Proverbs 22:15

ESV Folly is bound up in the heart of a child, but the rod of discipline drives it far from him.
NIV Folly is bound up in the heart of a child, but the rod of discipline will drive it far away.
NASB Foolishness is bound up in the heart of a child; The rod of discipline will remove it far from him.
CSB Foolishness is bound to the heart of a youth; a rod of discipline will separate it from him.
NLT A youngster’s heart is filled with foolishness, but physical discipline will drive it far away.
KJV Foolishness is bound in the heart of a child; but the rod of correction shall drive it far from him.

What does Proverbs 22:15 mean?

Almost no one disputes the fact that children are born in ignorance. Important aspects of life must be taught directly so children don't suffer drastic consequences learning by experience. Good parents use careful discipline to prepare children for various dangers and basic needs. Much more controversial is the truth that humanity is born not only uninformed, but morally crooked. This concept is known as a "sin nature." A common joke is that the only people who don't believe children are born with sin in their hearts are those who have never raised a child. Without being taught, a child will display rebellion, selfishness, greed, and so forth.

David confessed, "Behold, I was brought forth in iniquity, and in sin did my mother conceive me" (Psalm 51:5). Every human being has received a sin nature through the lineage of Adam. Paul writes in Romans 5:12: "Therefore, just as sin came into the world through one man, and death through sin, and so death spread to all men because all sinned." In the book of proverbs, "folly" is not merely a lack of sense or information; it also includes moral and spiritual truths. Loving discipline (Proverbs 13:24; 19:18) moves a child from foolishness and death towards wisdom and life (Proverbs 1:7; 8:34–36). This is presented in a context of love and care, not abuse or carelessness. Parents should choose wisely what form of discipline works best with their children, in each moment, and for each individual child.

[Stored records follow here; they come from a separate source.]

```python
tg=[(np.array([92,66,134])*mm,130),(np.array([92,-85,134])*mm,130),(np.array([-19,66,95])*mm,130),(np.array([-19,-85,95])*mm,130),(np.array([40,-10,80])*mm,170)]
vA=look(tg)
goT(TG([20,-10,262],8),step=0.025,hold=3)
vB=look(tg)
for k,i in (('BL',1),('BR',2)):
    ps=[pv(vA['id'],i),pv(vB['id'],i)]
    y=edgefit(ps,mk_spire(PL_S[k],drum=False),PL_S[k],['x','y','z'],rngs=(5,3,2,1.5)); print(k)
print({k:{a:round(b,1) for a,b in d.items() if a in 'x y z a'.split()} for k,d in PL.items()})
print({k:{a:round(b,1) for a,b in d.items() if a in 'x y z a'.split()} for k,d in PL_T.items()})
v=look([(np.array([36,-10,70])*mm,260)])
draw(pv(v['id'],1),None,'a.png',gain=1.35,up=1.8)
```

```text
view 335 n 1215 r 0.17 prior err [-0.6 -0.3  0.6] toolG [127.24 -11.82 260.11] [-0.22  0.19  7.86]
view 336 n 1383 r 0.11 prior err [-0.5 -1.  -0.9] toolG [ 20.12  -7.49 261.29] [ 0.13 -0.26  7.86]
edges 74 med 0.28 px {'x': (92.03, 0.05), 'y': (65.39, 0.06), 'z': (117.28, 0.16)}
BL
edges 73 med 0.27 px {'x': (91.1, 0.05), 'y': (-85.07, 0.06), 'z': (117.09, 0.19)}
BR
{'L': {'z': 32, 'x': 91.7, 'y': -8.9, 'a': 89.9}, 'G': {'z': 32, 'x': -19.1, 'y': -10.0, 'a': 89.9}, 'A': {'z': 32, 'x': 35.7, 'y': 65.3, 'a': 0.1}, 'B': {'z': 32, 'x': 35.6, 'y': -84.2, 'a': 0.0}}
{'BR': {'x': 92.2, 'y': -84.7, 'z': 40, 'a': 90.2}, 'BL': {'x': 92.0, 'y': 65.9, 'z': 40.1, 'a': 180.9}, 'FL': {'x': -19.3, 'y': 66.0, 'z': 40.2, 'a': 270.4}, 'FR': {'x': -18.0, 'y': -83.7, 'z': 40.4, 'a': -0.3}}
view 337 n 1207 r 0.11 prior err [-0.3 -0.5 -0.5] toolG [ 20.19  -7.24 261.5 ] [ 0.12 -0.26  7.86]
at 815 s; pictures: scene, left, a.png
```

Corporal punishment—a literal "rod"—may not work as well as depriving a child of some privilege or luxury. In whatever way it comes, discipline must not be overbearing. Ephesians 6:4 exhorts: "Fathers, do not provoke your children to anger, but bring them up in the discipline and instruction of the Lord."

Ultimately, the goal of any such discipline is to guide children towards the only real cure for sin and depravity, which is Christ. Being aware of our limitations is part of understanding our need for a Savior.